Confederate Veteran XIX: 436 (1911) contains the following: "A.M. TRAWICK was born in Carroll County Tenn., Oct. 8, 1846. His death occurred at Nashville, Tenn. In a reminiscence of his service in the army he wrote that he was residing at Clinton, Ark., when the war began and that he sought to join his brothers George and John, who had enlisted in the 10th Arkansas Regiment; but as he was under fifteen years, he was not allowed to go. In Oct 1861, when another company was organized, he left school to go with it, and was sworn into the 16th Arkansas on October 29, 1861. He gives in his diary a history of the movements of the regiment and their severe experiences in Arkansas.
In March 16, 1862, they started on a forced march for Corinth, Miss., arriving there on April 12, a few days after the battle of Shiloh. When the army fell back, BRAGG started into Kentucky, and the 16th Arkansas went under PRICE to Tupelo, Miss., remaining there until September 15, when it moved back to Iuka, where they had a hard fight on the 19th. They fell back again after that battle to Baldwin, Miss.
About October 1, General PRICE and VAN DORN joined forces, and on the 3rd and 4th a terrific and disastrous charge was made on the Federal fortifications at Corinth. The 16th Arkansas was ordered about November 1 to Port Hudson, where they went into winter quarters.
On February 18, 1863 young TRAWICK was
promoted to lieutenancy. On March 14 the Federal fleet under FARRAGUT advanced
up the Mississippi with gunboats and motors. Two ships, the Harvard and
the Monongahela, passed by the forts; but the famous old warship, the Mississippi,
was set on fire and destroyed. This is a memorable event to all survivors
of the forces there. Admiral DEWEY was one of those captured upon
leaving the burning ship. The motor shells, thrown with great diligence
during the engagement, created consternation, as they could be observed
by burning fuse going very high in the air and exploding with well-ordered
fire as they fell.
During that siege Lieutenant TRAWICK was a volunteer with some men to occupy a most perilous position.

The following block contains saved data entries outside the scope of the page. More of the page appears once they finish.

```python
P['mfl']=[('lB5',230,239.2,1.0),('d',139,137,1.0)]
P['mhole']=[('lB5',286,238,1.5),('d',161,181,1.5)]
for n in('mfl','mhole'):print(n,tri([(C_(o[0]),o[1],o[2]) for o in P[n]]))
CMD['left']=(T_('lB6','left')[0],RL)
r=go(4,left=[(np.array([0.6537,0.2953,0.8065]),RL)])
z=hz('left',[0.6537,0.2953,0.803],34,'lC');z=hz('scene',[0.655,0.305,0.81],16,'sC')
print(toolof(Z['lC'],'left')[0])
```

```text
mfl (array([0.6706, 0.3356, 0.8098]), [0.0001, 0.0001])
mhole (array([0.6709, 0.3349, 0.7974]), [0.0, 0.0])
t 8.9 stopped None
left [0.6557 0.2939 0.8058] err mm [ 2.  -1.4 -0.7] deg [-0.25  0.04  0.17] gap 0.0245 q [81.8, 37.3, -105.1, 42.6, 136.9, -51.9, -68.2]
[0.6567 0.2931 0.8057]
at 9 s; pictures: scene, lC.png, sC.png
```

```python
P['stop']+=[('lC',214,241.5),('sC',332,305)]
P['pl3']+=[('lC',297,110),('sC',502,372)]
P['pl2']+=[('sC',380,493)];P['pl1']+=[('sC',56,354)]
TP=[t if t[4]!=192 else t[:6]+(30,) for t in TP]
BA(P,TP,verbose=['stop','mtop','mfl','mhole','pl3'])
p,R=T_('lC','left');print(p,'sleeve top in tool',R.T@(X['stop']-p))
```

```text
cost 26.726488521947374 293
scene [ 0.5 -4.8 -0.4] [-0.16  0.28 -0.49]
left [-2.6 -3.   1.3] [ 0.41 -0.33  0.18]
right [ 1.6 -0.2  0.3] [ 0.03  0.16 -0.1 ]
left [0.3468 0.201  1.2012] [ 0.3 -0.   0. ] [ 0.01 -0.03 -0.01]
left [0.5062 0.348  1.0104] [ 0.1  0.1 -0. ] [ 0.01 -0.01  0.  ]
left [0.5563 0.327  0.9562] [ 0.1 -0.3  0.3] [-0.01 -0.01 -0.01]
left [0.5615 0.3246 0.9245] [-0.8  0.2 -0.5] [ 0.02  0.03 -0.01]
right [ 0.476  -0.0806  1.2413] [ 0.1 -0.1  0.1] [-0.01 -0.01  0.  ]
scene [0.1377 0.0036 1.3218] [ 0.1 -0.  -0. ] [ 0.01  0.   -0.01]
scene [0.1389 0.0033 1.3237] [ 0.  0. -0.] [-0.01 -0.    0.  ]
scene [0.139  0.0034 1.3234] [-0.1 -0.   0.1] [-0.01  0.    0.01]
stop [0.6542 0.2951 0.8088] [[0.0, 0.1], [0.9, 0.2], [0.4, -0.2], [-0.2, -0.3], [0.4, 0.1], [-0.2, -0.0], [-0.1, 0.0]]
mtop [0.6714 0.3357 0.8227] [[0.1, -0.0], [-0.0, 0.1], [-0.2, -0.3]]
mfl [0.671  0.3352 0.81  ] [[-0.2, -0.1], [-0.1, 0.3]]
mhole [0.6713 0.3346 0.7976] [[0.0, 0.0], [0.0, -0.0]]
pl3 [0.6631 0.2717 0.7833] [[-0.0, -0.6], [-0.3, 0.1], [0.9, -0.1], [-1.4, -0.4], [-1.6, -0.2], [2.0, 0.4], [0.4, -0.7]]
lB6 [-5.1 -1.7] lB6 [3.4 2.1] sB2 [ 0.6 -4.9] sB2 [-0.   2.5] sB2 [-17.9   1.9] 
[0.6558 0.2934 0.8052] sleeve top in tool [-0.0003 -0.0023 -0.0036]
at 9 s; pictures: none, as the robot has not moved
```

In his written record he does not refer to it, yet he gave a thrilling account of it at a meeting of the Frank Cheatham Camp, U.C.V.
After the surrender of Port Hudson, Lieutenant TRAWICK, was one of those sent to Johnson's Island prison. He carried with him three books that he took from his home: a Bible, Davie's Arithmetic, and Smith's Grammar. As soon as practicable he added to his books a list of useful ones, and became quite a close student. He read the Bible through twice and the Testament seven times. He was baptized in Lake Erie on March 27, wading through ice to proper depth. His diary tells briefly of hardships in prison, and that they were kept on Johnson's Island until March 21, 1865 and thence sent to Fort Delaware, and kept there until June 13, 1865, when they were released."